取材に応じた楽天のルーク・ボイト【写真提供:PLM】
取材に応じた楽天のルーク・ボイト【写真提供:PLM】

原点セントルイスで育まれた野球愛

 日本での生活を心から楽しんでいます」と笑顔で話すのは、楽天の主砲ルーク・ボイト内野手である。昨年7月に入団すると、合流初日にあいさつ代わりの一発で鮮烈なNPBデビューを飾り、結果的にチーム最多の13本塁打を記録した。「トウホク サイコー!」と流ちょうな日本語で締めるお立ち台が恒例となり、東北のファンに愛される存在となった。今回は、自身のルーツや日本での生活について語った。

 ミズーリ州東部に位置するセントルイスで生まれ育ったボイトのルーツは、4歳の頃に始めたTボールにある。Tボールは野球やソフトボールに似た競技で、ピッチャーはおらず、ティースタンドに置いたボールを打つ競技である。そこで自身のポテンシャルに気付き、地元の野球チームで本格的にスキルを磨いた。

 幼少期、当時カージナルスに所属し、現在はアスレチックスの選手育成担当特別補佐を務めるマーク・マグワイア氏が、セントルイスのヒーローだった。ボイトもまた、そのプレーに魅了された一人である。

「彼は私のアイドルでした。ポスター、野球ボール、記念品、バット……ありとあらゆるグッズを持っていましたね。マグワイアのバット『ビッグ・スティック』も持っていて、兄弟と一緒に庭でウィッフルボールをしたり、野球場に行ってそれを振り回したりしていました。彼のレベルには到底及びませんが、私のプレースタイルも彼に憧れてつくり上げたものです」

 カージナルスファンとして育ったボイトは、2017年に憧れのユニホームに身を包み、足繁く通ったブッシュ・スタジアムでメジャーデビューを果たした。

「本当に最高でしたね。カージナルスのファンとして育って、そのカージナルスでメジャーデビューできたんですから。

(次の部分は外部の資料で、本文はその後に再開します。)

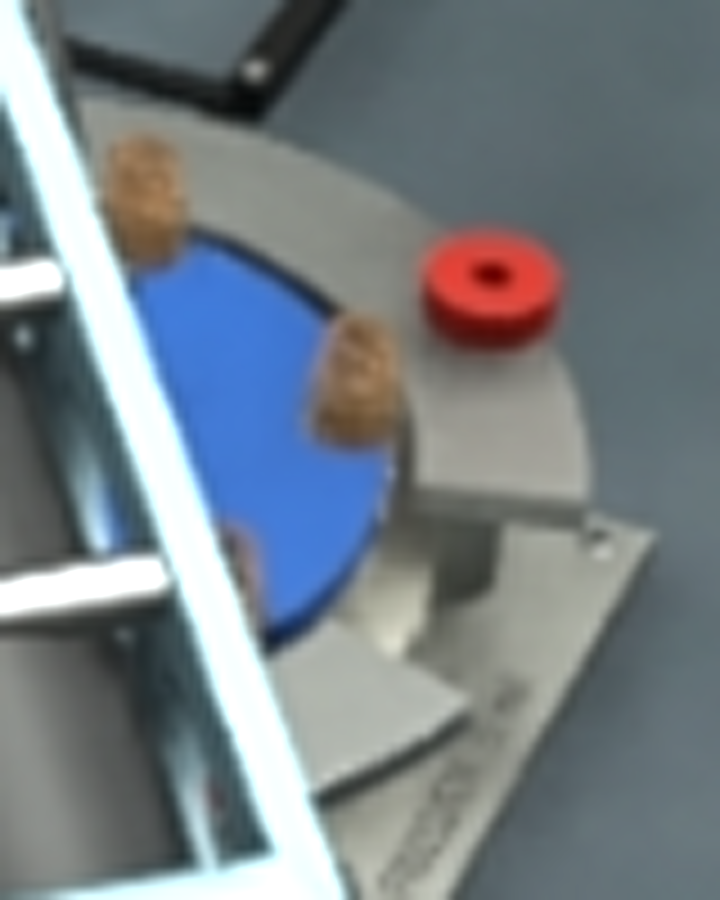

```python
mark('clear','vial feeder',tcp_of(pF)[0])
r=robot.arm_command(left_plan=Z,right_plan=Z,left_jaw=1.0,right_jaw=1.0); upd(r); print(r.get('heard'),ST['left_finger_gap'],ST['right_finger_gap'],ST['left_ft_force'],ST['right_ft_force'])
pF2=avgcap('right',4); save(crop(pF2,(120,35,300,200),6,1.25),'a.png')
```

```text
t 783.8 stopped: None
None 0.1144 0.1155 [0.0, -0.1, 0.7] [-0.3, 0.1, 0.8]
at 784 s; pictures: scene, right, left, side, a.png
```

キャリア通算2本目か3本目のホームランは、本拠地ブッシュ・スタジアムの『ビッグ・マック・ランド(マグワイア氏の愛称にちなんで設けられたレフトスタンドの看板エリア)』に飛び込んだんです。あれは本当に感慨深かったですね。セントルイスは野球が盛んな街なので、私の野球愛が育まれたのは、間違いなくあの街でした」

 当時を振り返りながら語ったボイト。マグワイア氏の背中を追いかけてプロを目指した自身の姿と同様に、今度は自身のプレーに憧れ、プロを目指して努力する東北の子どもたちへメッセージを送る。

「私がここまで来ることができたのは、とにかくハードに努力してきたからです。大切なのは、自分を律して打ち込むこと。それは、ただバットを振ったりノックを受けたりすることだけではありません。自分の体のケアや栄養管理、そういったあらゆる面が含まれます。細かな積み重ねが大切なんです」

2020年ア・リーグ本塁打王も直面した日米野球の違い

 2020年、新型コロナウイルスの影響で短縮シーズンながらア・リーグ本塁打王に輝いた実績を持つボイトだが、楽天での1年目については「最初は苦戦しましたし、慣れるまでに時間がかかりました」と振り返る。

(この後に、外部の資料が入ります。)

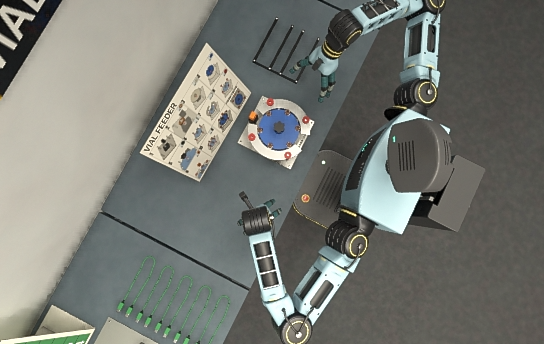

 特に「投手のクイックモーションの速さ」に苦戦したという。「アメリカでは、ピッチャーはランナーの動きをそこまで気にしませんが、日本では盗塁やバント、ヒットエンドランが多いんです」。日米のプレースタイルの違いに戸惑いながらも、それを「新たな気付きになった」とポジティブに捉えている。

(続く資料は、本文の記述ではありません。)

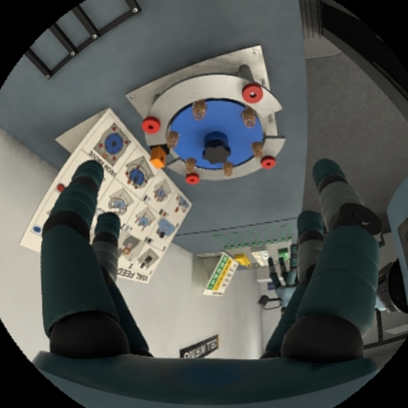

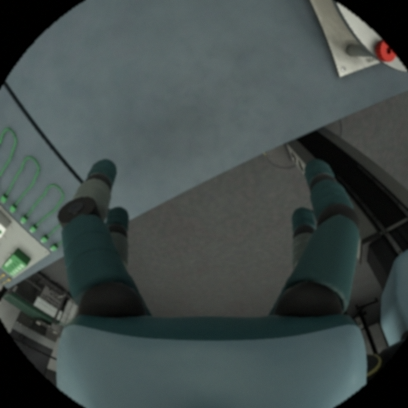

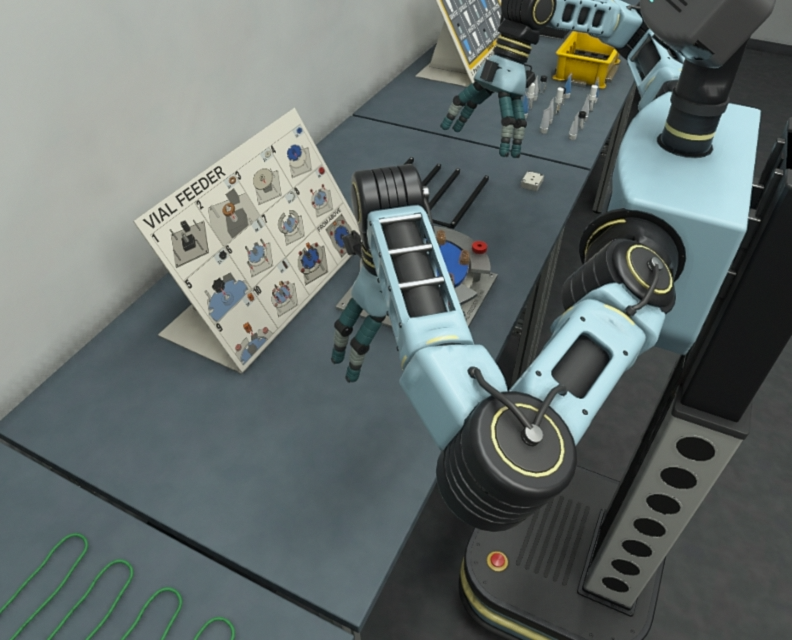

「“三振か長打か”という今のメジャーリーグのスタイルに対して、日本は”古き良き野球”に近いと感じますし、それが、野球をより楽しくさせてくれました。アメリカだと、練習も自分のルーティンを個々にこなしますが、日本はチーム全体で動きます。バントやヒットエンドランのように、自分の役割を果たすことが求められるので、チームプレーの側面が間違いなく強いですし、データだけの世界ではないんです。それが“家族”のような一体感を生んでいて、新鮮で心地いいですね。すごく気に入っています」

 日本の魅力は野球だけにとどまらない。文化面についても高く評価する。

「野球のレベルも想像以上に高かったですが、文化も素晴らしいし、何よりすごく安全です。家族に対しても、チームが手厚くサポートしてくれて本当に助かっています。日本で経験を積むのは本当に素晴らしいことですし、多くの外国人選手が日本に留まるのも納得ですよ」

 シーズン途中加入ながら高い適応力とコミュニケーション能力でチームに溶け込んだ。オフはトレーニングに励みつつ、家族や友人、親戚と過ごす時間を大切にしたという。

「4月には家族が日本に来る予定なんですが、本当に楽しみです。やっぱり、家族が恋しいですから」と語った。家族の支えを受け、万全の状態で来日2年目のシーズンを迎える。